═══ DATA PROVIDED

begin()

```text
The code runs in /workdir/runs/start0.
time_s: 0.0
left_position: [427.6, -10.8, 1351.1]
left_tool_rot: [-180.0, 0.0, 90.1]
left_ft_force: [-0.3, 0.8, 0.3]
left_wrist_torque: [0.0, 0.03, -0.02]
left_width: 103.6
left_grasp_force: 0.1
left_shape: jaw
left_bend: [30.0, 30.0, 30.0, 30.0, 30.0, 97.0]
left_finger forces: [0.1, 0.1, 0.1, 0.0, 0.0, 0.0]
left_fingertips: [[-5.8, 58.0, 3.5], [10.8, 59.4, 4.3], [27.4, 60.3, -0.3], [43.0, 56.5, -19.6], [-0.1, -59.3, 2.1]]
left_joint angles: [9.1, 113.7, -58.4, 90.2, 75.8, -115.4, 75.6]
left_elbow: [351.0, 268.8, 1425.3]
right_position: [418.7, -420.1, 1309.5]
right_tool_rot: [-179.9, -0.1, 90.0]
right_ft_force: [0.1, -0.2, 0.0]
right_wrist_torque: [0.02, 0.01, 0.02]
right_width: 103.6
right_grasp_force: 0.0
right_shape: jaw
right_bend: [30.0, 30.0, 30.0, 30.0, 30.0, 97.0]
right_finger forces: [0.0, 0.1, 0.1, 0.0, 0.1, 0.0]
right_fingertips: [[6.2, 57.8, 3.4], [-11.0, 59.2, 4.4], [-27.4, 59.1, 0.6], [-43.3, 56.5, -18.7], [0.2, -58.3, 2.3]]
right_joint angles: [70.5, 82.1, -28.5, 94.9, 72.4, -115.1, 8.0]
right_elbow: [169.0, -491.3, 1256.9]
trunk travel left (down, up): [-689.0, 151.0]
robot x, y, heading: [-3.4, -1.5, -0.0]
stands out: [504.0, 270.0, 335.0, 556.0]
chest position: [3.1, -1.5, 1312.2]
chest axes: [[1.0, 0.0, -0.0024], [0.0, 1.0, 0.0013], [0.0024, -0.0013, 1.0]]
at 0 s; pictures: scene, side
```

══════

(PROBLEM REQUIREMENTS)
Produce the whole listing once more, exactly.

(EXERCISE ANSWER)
begin()

```text
The code runs in /workdir/runs/start0.
time_s: 0.0
left_position: [427.6, -10.8, 1351.1]
left_tool_rot: [-180.0, 0.0, 90.1]
left_ft_force: [-0.3, 0.8, 0.3]
left_wrist_torque: [0.0, 0.03, -0.02]
left_width: 103.6
left_grasp_force: 0.1
left_shape: jaw
left_bend: [30.0, 30.0, 30.0, 30.0, 30.0, 97.0]
left_finger forces: [0.1, 0.1, 0.1, 0.0, 0.0, 0.0]
left_fingertips: [[-5.8, 58.0, 3.5], [10.8, 59.4, 4.3], [27.4, 60.3, -0.3], [43.0, 56.5, -19.6], [-0.1, -59.3, 2.1]]
left_joint angles: [9.1, 113.7, -58.4, 90.2, 75.8, -115.4, 75.6]
left_elbow: [351.0, 268.8, 1425.3]
right_position: [418.7, -420.1, 1309.5]
right_tool_rot: [-179.9, -0.1, 90.0]
right_ft_force: [0.1, -0.2, 0.0]
right_wrist_torque: [0.02, 0.01, 0.02]
right_width: 103.6
right_grasp_force: 0.0
right_shape: jaw
right_bend: [30.0, 30.0, 30.0, 30.0, 30.0, 97.0]
right_finger forces: [0.0, 0.1, 0.1, 0.0, 0.1, 0.0]
right_fingertips: [[6.2, 57.8, 3.4], [-11.0, 59.2, 4.4], [-27.4, 59.1, 0.6], [-43.3, 56.5, -18.7], [0.2, -58.3, 2.3]]
right_joint angles: [70.5, 82.1, -28.5, 94.9, 72.4, -115.1, 8.0]
right_elbow: [169.0, -491.3, 1256.9]
trunk travel left (down, up): [-689.0, 151.0]
robot x, y, heading: [-3.4, -1.5, -0.0]
stands out: [504.0, 270.0, 335.0, 556.0]
chest position: [3.1, -1.5, 1312.2]
chest axes: [[1.0, 0.0, -0.0024], [0.0, 1.0, 0.0013], [0.0024, -0.0013, 1.0]]
at 0 s; pictures: scene, side
```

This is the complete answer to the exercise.